A hunter who failed to return from a trip in Alaska was mauled to death by a brown bear before his body was found next to a deer carcass.
Tad Fujioka's body was discovered by Alaska State Troopers at 11:30am on Wednesday after the 50-year-old vanished during a deer hunting trip, the law enforcement agency said.
The authorities were called just after 6pm on Tuesday and a desperate search operation was launched.

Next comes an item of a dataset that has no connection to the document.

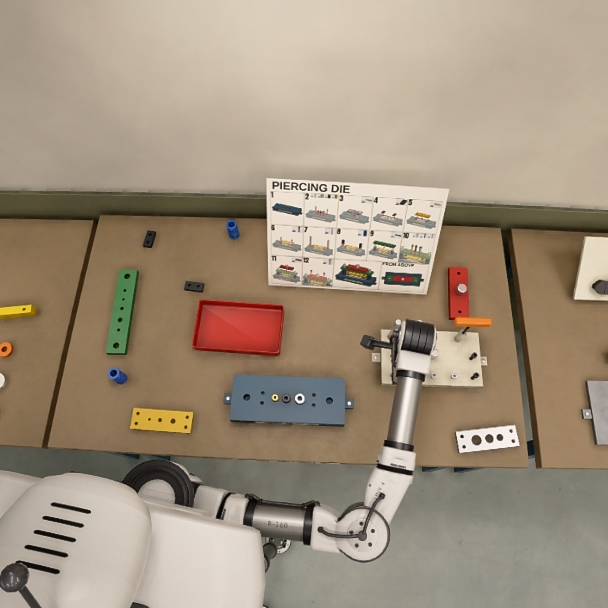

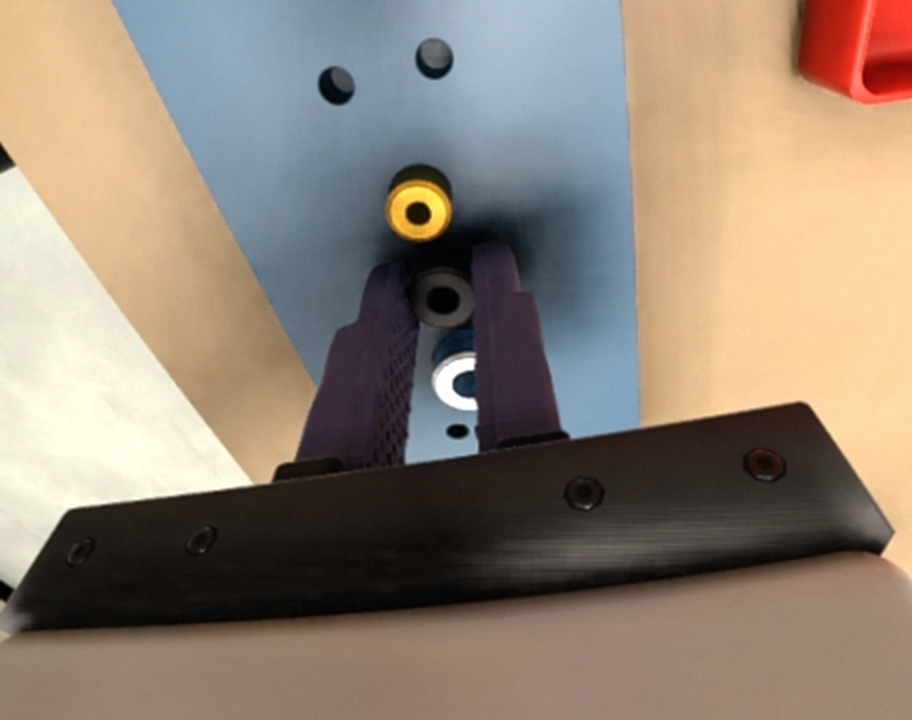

'Investigation revealed he was the likely victim of a fatal bear mauling,' state troopers said in a daily report of incidents.
Fujioka had killed a deer at the location before he was brutally attacked by at least one brown bear, Tim DeSpain, a spokesman for the Alaska Department of Public Safety said.
Tad Fujioka, 50, was mauled to death by brown bear before his body was found next to a deer carcass in Sitka, in the Alaskan panhandle
Alaska State Troopers knew it was a brown bear that carried out the mauling as that is the only species of bear in the area (stock image)
Investigators confirmed they knew it was a brown bear that killed the Sitka resident as that is the only species of bear in the area, DeSpain added.
'The area is remote and there are a lot of bears in that area,' he said.
State troopers and Alaska Department of Fish and Game officials searched for the predator that might have been responsible for the mauling of Fujioka, but they were unsuccessful, DeSpain confirmed.
On Wednesday Alaska Wildlife Troopers, U.S. Coast Guard, and Sitka search and rescue conducted the search in a remote wooded area near Sitka and were transported by a AWT Patrol Vessel and a Sitka SAR vessel.
Sitka is a city with a population of around 8400 in the Alaska panhandle, southwest of Juneau.
Alaska is known for its brown and black bears, which include grizzlies, as well as polar bears.
There are around 100,000 black bears and around 30,000 brown bears in Alaska, the state Department of Fish and Game says on its website.